Darum bitte ich nochmals alle Christen, insbesondere die Pfarrherrn und Prediger, sie möchten sich nicht verfrüht für Doktoren halten und sich einbilden, alles zu wissen (Dummheit und Stolz wachsen auf einem Holz), sondern sich täglich eifrig darin üben und sich immerzu damit beschäftigen, sich außerdem mit aller Sorgfalt und allem Fleiß hüten vor der vergiftenden Wirkung solcher Überheblichkeit oder der Einbildung eigener Meisterschaft, dazu beständig fortfahren mit Lesen, Lehren, Lernen, Bedenken und Nachsinnen und nicht aufhören, bis sie erfahren und gewiss werden, dass sie den Teufel totgelehrt haben und gelehrter geworden sind als Gott selbst und alle seine Heiligen.

Anmerkungen:
  • Im Original ein anderes Sprichwort: »Es geht an Dünken und gespanntem Tuch viel ab« = In Konfrontation mit der Realität schrumpft das übergroße Selbstbild des Eingebildeten ähnlich stark wie das neue Tuch beim ersten Waschen.

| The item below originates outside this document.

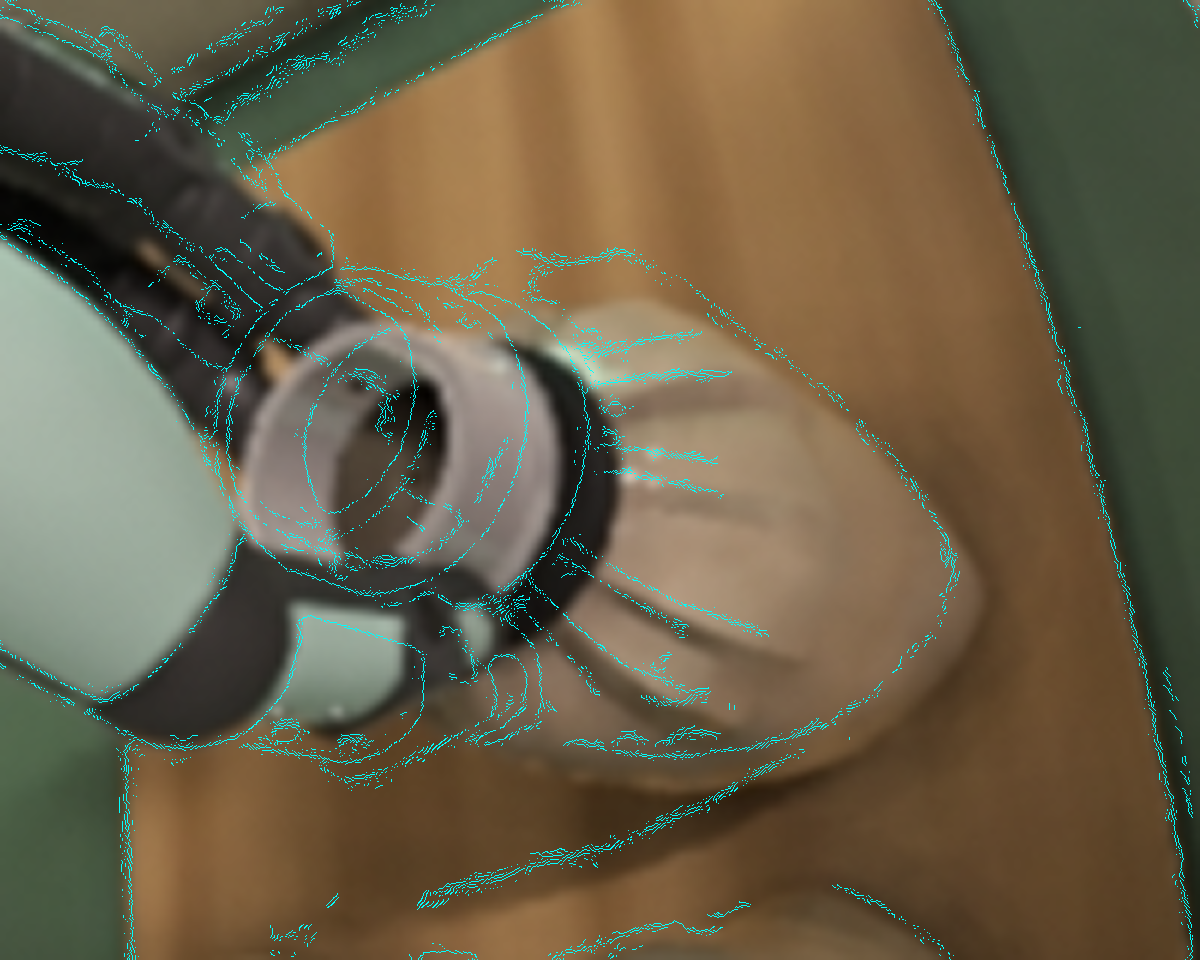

Wenn sie diesen Fleiß aufbringen, so will ich ihnen zusagen, und sie werden es auch merken, welche Frucht sie erlangen werden und wie gebildete Leute Gott aus ihnen machen wird, so dass sie mit der Zeit selbst zugeben werden, dass sie, je länger und je mehr sie sich mit dem Katechismus beschäftigen, desto weniger davon wissen und umso mehr daran zu lernen haben; und es wird ihnen als Hungrigen und Durstigen dann erst richtig schmecken, was sie jetzt vor großer Fülle und Überdruss nicht riechen mögen. Dazu gebe Gott seine Gnade. Amen.